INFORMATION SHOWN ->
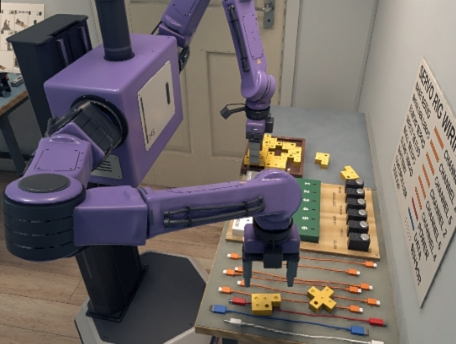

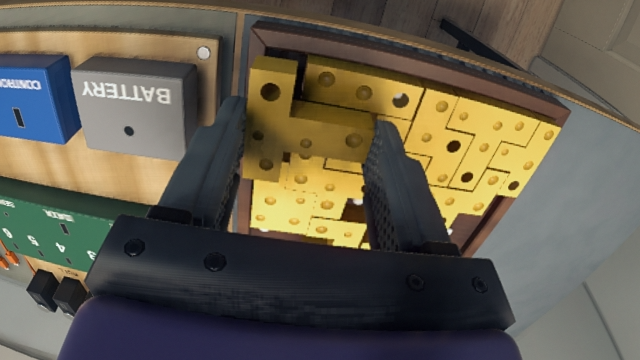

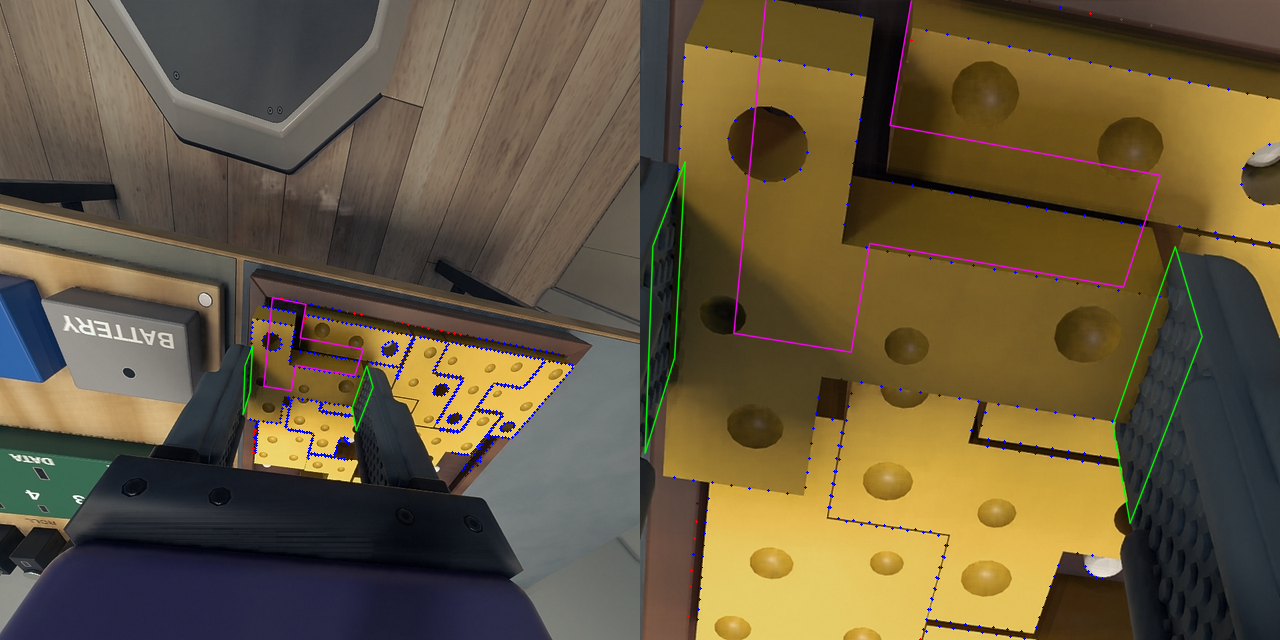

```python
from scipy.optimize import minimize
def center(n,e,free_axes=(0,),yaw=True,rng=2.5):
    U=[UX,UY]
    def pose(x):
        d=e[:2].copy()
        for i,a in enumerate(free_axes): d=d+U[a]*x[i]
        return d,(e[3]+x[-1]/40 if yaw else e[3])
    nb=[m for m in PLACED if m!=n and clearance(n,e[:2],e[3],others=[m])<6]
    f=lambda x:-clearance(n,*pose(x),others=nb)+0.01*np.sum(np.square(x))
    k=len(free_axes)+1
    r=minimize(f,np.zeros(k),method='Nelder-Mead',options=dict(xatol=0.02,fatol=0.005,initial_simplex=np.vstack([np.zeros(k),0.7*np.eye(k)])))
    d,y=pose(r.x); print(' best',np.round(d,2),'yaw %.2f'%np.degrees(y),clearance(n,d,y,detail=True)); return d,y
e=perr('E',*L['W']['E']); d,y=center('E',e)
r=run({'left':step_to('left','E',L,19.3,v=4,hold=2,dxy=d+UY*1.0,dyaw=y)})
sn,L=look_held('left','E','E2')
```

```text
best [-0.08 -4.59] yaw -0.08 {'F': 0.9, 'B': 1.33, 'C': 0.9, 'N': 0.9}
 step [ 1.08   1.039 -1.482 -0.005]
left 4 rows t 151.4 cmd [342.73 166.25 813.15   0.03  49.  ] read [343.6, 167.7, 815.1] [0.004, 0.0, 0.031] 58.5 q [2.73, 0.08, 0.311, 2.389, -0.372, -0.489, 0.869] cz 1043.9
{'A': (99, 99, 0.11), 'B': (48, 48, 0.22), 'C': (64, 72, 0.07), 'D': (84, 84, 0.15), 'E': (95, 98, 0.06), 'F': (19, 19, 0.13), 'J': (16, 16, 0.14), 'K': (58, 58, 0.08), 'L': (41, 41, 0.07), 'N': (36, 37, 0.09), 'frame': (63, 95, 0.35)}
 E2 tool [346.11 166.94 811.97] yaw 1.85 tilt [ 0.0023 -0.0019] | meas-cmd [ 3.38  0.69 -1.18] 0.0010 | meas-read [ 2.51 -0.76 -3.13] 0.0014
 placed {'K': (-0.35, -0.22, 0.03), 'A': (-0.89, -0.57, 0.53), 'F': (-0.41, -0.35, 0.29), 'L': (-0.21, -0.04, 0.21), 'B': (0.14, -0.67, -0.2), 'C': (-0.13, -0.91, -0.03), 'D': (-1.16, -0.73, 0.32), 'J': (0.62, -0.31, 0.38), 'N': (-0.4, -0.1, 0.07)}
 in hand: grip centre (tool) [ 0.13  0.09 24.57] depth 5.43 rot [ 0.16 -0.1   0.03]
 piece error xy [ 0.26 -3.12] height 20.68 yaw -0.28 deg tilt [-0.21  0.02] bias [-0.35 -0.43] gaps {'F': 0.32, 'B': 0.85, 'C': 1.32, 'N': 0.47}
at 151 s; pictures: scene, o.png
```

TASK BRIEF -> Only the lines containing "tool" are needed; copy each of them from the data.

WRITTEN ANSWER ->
 E2 tool [346.11 166.94 811.97] yaw 1.85 tilt [ 0.0023 -0.0019] | meas-cmd [ 3.38  0.69 -1.18] 0.0010 | meas-read [ 2.51 -0.76 -3.13] 0.0014
 in hand: grip centre (tool) [ 0.13  0.09 24.57] depth 5.43 rot [ 0.16 -0.1   0.03]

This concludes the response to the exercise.